Created Mon, 07 Sep 2015 21:50:10 +0000 by rasmadrak
Mon, 07 Sep 2015 21:50:10 +0000
Hi there,
In the spirit of "two steps forward, one step backward" my serial communication reading has stopped working at some point, and I'm baffled why. I have only transfered data from the Chipkit to this point and noticed when I was about to receive that it didn't work.
What timers and interrupts could interfere with the hardware serial ports?
Are there any libraries that I can use instead of HardwareSerial, that plays nicely with other interrupt-routines? I have only tried SoftwareSerial so far, but on the very same pins as the hardware serial. It didn't work out... I have only the need for a single receivable port, but need at least two for sending. Speed is preferably 57600 baud (for sending, receiving can be much much lower) but can be lowered in case it must be. I can live with a 100 byte/sec receive-rate...
I have tried to check the pin layout and even source code, but I can't say I'm a lot wiser now... I would very much appreciate any help I can get on the matter! :)
Mon, 07 Sep 2015 22:05:13 +0000
I haven't tried a very low hardware setting like 9600 yet, since the transmission from the Max32 works great and the reconfiguration of the external device is cumbersome. But I suspect a slower speed would be more resistant to interference and long delays... or would it? Also - Considering sending to the external device works great and that I only ever need to receive data immediately after talking to it - wouldn't it be possible to use a non-interrupt driven method to read back the data, i.e a blocking approach?

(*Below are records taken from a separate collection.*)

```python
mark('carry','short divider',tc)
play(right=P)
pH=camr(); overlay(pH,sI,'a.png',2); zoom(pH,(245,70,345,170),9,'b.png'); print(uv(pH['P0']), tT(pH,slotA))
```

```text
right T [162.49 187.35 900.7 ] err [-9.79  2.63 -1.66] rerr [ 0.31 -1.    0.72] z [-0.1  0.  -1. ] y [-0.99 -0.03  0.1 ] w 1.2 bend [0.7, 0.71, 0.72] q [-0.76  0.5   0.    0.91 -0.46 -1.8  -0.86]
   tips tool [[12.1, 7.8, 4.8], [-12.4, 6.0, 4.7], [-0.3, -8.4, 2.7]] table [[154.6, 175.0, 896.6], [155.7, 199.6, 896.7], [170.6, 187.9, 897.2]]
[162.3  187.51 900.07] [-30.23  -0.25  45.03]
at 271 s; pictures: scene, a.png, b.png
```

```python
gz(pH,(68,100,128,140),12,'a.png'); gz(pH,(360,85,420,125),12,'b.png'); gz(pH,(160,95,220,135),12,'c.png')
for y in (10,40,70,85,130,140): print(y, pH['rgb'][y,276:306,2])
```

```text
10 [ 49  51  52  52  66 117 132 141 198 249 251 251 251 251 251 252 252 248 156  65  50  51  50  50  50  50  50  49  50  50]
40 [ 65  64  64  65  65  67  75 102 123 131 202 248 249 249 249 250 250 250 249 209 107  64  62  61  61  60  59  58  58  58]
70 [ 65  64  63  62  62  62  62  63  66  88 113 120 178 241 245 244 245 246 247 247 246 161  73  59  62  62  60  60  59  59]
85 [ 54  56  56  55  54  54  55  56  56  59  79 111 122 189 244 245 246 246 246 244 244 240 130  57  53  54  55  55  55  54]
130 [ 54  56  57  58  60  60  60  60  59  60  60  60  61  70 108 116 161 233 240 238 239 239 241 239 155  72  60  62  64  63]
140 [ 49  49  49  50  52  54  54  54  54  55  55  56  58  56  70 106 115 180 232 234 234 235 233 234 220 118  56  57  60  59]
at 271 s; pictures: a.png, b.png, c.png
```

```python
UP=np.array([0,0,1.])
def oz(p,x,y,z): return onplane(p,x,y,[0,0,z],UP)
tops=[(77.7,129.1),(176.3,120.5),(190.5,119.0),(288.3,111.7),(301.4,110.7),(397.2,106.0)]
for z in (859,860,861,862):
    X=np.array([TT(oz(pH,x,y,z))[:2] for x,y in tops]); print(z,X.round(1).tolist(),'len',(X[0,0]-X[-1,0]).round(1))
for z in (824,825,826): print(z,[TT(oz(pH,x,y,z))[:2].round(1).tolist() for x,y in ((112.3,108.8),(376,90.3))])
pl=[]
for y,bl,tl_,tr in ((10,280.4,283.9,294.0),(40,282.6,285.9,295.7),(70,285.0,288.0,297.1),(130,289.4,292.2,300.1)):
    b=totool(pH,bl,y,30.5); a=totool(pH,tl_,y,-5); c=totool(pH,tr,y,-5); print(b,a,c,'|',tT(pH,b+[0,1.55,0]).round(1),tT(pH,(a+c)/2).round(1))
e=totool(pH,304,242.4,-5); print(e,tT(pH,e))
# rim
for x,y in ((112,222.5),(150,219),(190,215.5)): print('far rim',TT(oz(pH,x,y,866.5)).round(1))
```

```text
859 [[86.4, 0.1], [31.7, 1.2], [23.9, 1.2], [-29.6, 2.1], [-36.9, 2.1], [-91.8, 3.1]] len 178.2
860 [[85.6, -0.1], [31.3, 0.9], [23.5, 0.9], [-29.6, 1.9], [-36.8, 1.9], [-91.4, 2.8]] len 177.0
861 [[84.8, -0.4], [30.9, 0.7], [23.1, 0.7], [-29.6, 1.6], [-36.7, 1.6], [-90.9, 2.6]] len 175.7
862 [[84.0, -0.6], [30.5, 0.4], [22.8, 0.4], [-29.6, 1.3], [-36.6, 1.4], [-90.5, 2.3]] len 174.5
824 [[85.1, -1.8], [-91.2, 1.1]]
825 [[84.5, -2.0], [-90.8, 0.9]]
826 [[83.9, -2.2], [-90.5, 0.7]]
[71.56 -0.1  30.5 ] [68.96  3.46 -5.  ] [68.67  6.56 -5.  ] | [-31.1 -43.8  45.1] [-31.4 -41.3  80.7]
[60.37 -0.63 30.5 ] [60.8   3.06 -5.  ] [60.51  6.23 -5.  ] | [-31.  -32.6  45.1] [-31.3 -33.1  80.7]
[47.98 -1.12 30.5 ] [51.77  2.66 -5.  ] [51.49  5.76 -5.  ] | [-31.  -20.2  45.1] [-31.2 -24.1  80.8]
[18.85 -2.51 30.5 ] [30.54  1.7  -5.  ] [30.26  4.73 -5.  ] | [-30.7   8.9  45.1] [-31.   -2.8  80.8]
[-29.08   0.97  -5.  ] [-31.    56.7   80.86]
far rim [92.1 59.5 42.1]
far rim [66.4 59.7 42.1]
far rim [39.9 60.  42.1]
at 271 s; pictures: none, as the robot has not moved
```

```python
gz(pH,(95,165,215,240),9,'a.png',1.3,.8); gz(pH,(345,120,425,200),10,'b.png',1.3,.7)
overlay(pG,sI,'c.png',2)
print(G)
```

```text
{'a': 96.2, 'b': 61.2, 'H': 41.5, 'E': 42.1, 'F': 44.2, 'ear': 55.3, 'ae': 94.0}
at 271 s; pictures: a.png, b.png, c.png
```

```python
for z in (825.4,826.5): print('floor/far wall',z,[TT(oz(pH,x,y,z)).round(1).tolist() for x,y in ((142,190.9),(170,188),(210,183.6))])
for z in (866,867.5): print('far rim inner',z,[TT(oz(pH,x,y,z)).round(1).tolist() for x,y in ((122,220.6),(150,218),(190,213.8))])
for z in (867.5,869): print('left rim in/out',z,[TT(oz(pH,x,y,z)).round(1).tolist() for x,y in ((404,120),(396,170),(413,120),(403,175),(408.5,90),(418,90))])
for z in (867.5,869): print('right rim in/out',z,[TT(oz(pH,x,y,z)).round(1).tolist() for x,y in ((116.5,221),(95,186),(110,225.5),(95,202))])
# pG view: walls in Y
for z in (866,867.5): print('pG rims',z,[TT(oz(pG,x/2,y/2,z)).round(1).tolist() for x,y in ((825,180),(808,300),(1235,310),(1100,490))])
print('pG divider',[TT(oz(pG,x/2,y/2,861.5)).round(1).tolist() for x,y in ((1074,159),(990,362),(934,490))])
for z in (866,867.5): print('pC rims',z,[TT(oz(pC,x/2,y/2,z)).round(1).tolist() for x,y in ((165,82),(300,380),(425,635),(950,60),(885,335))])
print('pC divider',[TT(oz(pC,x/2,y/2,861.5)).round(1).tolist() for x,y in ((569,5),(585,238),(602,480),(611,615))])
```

Update: I just tried 9600. Same issue, sending works fine but receiving doesn't :( Any point in trying even lower, or is the problem elsewhere...?
Thu, 10 Sep 2015 10:19:18 +0000
Ok, I found the reason why it's not working to recieve - and I believe it might be a bug. I'm creating an instance of the hardware serial port to avoid using "Serial3.write" etc, like so:
HardwareSerial soundSerial = Serial3;
//or
HardwareSerial soundSerial = HardwareSerial(Serial3);
//or even
HardwareSerial soundSerial(Serial3);
This creates a perfectly valid serial object that can write - BUT - not receive!
However -
//PSEUDO CODE
//If I use the Serial3 directly, both sending and receiving works.
Serial3.begin()
Serial3.write()
Serial3.read()
//It also works when sending on the instanced object and receiving on Serial3.
soundSerial.begin()
soundSerial.write()
Serial3.read()
I've also tried using Serial3.end() to (possibly) free the recieve interrupt routine and be reused for the soundSerial.begin(), but that made no difference. Either this is not supposed to work, and wasn't meant too - or is the constructor somewhat broken in the HardwareSerial class? I believe it's not forwarding the interrupt routine correctly, or something like that.
Any thoughts? :)
(Btw, thanks Majenko for your TimerSerial class. It made me discover the situation described above! )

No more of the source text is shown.